Here's are my top 3 favorite projects thus far:
In this project I learned how to collect data on snack preferences of a wide sample of people to analyze the trends and create visualizations of the data. My group used google forms to collect survey data and uploaded the data onto a spreadsheet and downloaded it as a csv file. This file was then used to analyze trends using code. The libraries I used for this project are matplotlib.pyplot, pandas, and numpy. An analysis of snack consumption frequency revealed that those who choose healthier options tend to eat their preferred snacks more often than those who opt for less healthy snacks.
In this project I learned how to import and inspect data by exploring numeric columns. I first imported the dataset in laptops.csv and assigned to the variable laptops. laptops = pd.read_csv('laptops.csv') I then used a series method to display the minimum, maximum, and other summary statistics for the age column. laptops['age'].describe() I did the same for the event_year to determine the earliest and latest years in the dataset. I used another series method to display the most common laptop repair problems in the dataset. laptops['problem'].value_counts() Power and battery issues were the most common. To represent the percentage, the method was updated to output percentages instead of counts. laptops['problem'].value_counts(normalize = True) Finally, a pandas method was used to count the number of laptops in each category of repaired. laptops['repair_status'].value_counts(normalize=True)
One of our final projects was to write a research paper using all the skills learned. My group member and I used High School Longitudinal Study of 2009 to analyze a dataset of students and various variables socioeconomic status, first language of students, gender, extracurricular activities etc. to see if they have any correlation with students scores on a math standard test. Key findings revealed that male students scored slightly higher than their peers (β = 0.22, p < 0.001), and students whose first language is the language of instruction performed significantly better (β = 1.03, p < 0.001). Participation in arts and general clubs positively correlated with improved test scores (β = 1.55 and β = 0.50, respectively, both p < 0.001). However, participation in academic extracurricular activities showed a surprising negative relationship with test scores (β = -1.74, p < 0.001), suggesting a need for further investigation into potential causes.

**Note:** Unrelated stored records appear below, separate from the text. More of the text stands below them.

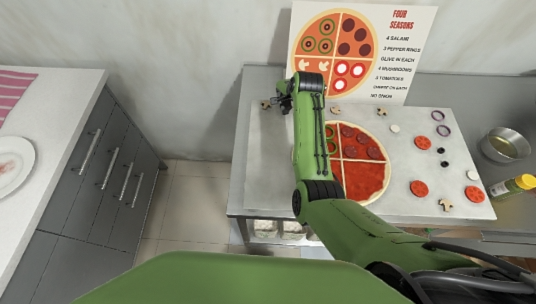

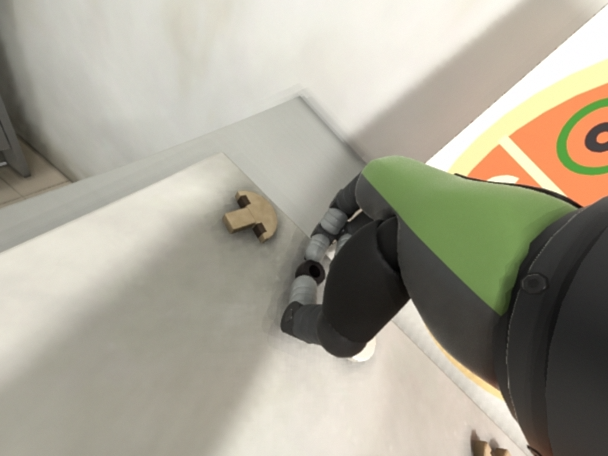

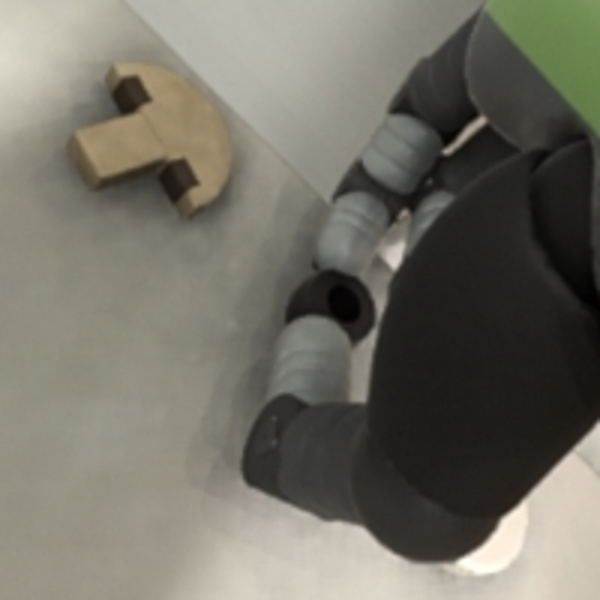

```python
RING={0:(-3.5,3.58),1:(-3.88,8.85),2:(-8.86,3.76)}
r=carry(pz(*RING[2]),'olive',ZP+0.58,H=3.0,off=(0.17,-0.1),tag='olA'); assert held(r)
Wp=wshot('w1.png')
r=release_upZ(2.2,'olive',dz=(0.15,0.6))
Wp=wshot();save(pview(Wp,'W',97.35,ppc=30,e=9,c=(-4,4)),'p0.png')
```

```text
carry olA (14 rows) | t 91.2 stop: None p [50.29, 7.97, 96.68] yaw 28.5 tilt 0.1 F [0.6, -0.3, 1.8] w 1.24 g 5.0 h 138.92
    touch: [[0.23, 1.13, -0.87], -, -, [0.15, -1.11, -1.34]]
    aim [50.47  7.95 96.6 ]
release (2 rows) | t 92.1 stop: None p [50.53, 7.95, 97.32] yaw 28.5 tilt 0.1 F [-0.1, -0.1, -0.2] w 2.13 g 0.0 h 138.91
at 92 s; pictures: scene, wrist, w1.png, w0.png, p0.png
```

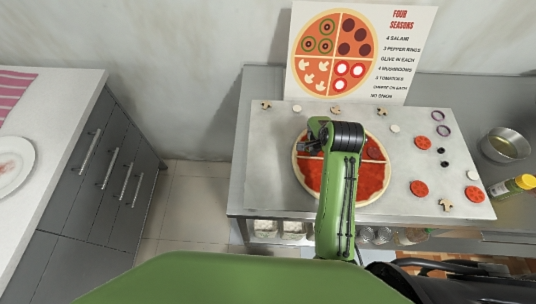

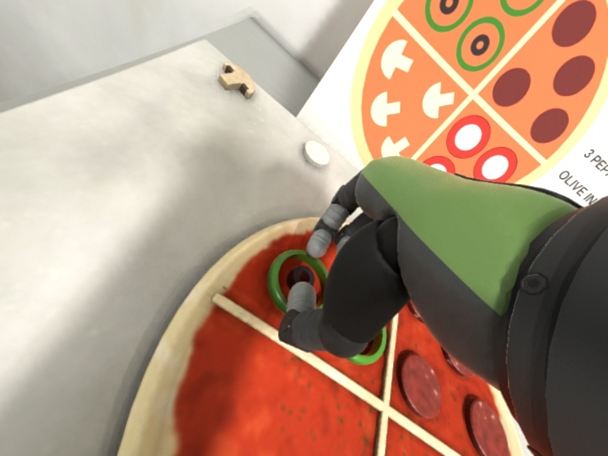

~ STEAM Day Career Slides ~
I presented what I do as an intern at Georgia Tech to Junior and Elementary academy students. I presented a little about me and them a few Engineering projects I have done over the past few years. Then I presented a project that I had done at my internship (the Snack Stats Project) in simple terms for students to understand and finally I had the students play a Kahoot game based on my presentation for an oppotunity to win candy.
Internship Reflection
Compared to other experiences I've had, this internship has definitely helped me grow as a professional and develop the necessary skills for my major of interest. I learned about the importance of time-management and communication. This internship has also challenged me
My internship has impacted my plans for the future because it has made me feel more prepared by learning the basics of data analysis using python and R programming as well as being able to create graphs using csv file data.